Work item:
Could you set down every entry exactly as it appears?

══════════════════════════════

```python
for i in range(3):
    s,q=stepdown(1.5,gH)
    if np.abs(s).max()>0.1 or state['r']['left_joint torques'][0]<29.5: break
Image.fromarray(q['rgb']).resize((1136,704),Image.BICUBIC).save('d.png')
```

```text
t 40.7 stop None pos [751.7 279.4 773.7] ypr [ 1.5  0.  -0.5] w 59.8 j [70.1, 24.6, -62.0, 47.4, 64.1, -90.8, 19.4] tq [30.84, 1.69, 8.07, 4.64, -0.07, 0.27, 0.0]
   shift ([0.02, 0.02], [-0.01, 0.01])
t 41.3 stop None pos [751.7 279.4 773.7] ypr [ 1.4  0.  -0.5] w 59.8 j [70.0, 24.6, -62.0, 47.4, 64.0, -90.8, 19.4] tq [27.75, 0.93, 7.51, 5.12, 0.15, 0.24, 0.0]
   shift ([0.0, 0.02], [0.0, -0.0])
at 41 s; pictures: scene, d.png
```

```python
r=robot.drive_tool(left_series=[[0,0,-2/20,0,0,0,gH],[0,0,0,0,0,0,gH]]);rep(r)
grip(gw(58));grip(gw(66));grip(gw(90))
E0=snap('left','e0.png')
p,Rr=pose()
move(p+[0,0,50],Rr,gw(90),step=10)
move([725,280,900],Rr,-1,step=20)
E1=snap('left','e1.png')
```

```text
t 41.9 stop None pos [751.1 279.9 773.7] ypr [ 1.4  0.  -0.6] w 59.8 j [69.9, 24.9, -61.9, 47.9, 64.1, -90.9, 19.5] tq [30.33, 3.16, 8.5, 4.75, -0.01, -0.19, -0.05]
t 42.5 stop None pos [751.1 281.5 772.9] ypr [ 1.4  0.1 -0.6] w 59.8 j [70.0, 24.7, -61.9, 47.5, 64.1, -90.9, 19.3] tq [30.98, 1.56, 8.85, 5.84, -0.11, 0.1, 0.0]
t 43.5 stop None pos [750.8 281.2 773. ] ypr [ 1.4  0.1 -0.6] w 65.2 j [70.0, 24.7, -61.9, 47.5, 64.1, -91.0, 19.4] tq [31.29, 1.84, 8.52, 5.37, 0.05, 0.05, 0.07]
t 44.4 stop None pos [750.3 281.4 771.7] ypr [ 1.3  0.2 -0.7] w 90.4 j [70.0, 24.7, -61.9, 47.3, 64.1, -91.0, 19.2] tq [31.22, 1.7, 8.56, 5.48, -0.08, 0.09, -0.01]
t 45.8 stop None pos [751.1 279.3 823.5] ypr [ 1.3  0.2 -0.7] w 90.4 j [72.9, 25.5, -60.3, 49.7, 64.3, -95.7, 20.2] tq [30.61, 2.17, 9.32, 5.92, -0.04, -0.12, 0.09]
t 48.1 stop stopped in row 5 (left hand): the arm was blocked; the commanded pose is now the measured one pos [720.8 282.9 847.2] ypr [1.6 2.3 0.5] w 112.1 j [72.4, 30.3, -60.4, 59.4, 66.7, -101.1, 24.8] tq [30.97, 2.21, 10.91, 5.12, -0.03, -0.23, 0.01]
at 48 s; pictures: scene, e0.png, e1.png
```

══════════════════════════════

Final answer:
```python
for i in range(3):
    s,q=stepdown(1.5,gH)
    if np.abs(s).max()>0.1 or state['r']['left_joint torques'][0]<29.5: break
Image.fromarray(q['rgb']).resize((1136,704),Image.BICUBIC).save('d.png')
```

```text
t 40.7 stop None pos [751.7 279.4 773.7] ypr [ 1.5  0.  -0.5] w 59.8 j [70.1, 24.6, -62.0, 47.4, 64.1, -90.8, 19.4] tq [30.84, 1.69, 8.07, 4.64, -0.07, 0.27, 0.0]
   shift ([0.02, 0.02], [-0.01, 0.01])
t 41.3 stop None pos [751.7 279.4 773.7] ypr [ 1.4  0.  -0.5] w 59.8 j [70.0, 24.6, -62.0, 47.4, 64.0, -90.8, 19.4] tq [27.75, 0.93, 7.51, 5.12, 0.15, 0.24, 0.0]
   shift ([0.0, 0.02], [0.0, -0.0])
at 41 s; pictures: scene, d.png
```

```python
r=robot.drive_tool(left_series=[[0,0,-2/20,0,0,0,gH],[0,0,0,0,0,0,gH]]);rep(r)
grip(gw(58));grip(gw(66));grip(gw(90))
E0=snap('left','e0.png')
p,Rr=pose()
move(p+[0,0,50],Rr,gw(90),step=10)
move([725,280,900],Rr,-1,step=20)
E1=snap('left','e1.png')
```

```text
t 41.9 stop None pos [751.1 279.9 773.7] ypr [ 1.4  0.  -0.6] w 59.8 j [69.9, 24.9, -61.9, 47.9, 64.1, -90.9, 19.5] tq [30.33, 3.16, 8.5, 4.75, -0.01, -0.19, -0.05]
t 42.5 stop None pos [751.1 281.5 772.9] ypr [ 1.4  0.1 -0.6] w 59.8 j [70.0, 24.7, -61.9, 47.5, 64.1, -90.9, 19.3] tq [30.98, 1.56, 8.85, 5.84, -0.11, 0.1, 0.0]
t 43.5 stop None pos [750.8 281.2 773. ] ypr [ 1.4  0.1 -0.6] w 65.2 j [70.0, 24.7, -61.9, 47.5, 64.1, -91.0, 19.4] tq [31.29, 1.84, 8.52, 5.37, 0.05, 0.05, 0.07]
t 44.4 stop None pos [750.3 281.4 771.7] ypr [ 1.3  0.2 -0.7] w 90.4 j [70.0, 24.7, -61.9, 47.3, 64.1, -91.0, 19.2] tq [31.22, 1.7, 8.56, 5.48, -0.08, 0.09, -0.01]
t 45.8 stop None pos [751.1 279.3 823.5] ypr [ 1.3  0.2 -0.7] w 90.4 j [72.9, 25.5, -60.3, 49.7, 64.3, -95.7, 20.2] tq [30.61, 2.17, 9.32, 5.92, -0.04, -0.12, 0.09]
t 48.1 stop stopped in row 5 (left hand): the arm was blocked; the commanded pose is now the measured one pos [720.8 282.9 847.2] ypr [1.6 2.3 0.5] w 112.1 j [72.4, 30.3, -60.4, 59.4, 66.7, -101.1, 24.8] tq [30.97, 2.21, 10.91, 5.12, -0.03, -0.23, 0.01]
at 48 s; pictures: scene, e0.png, e1.png
```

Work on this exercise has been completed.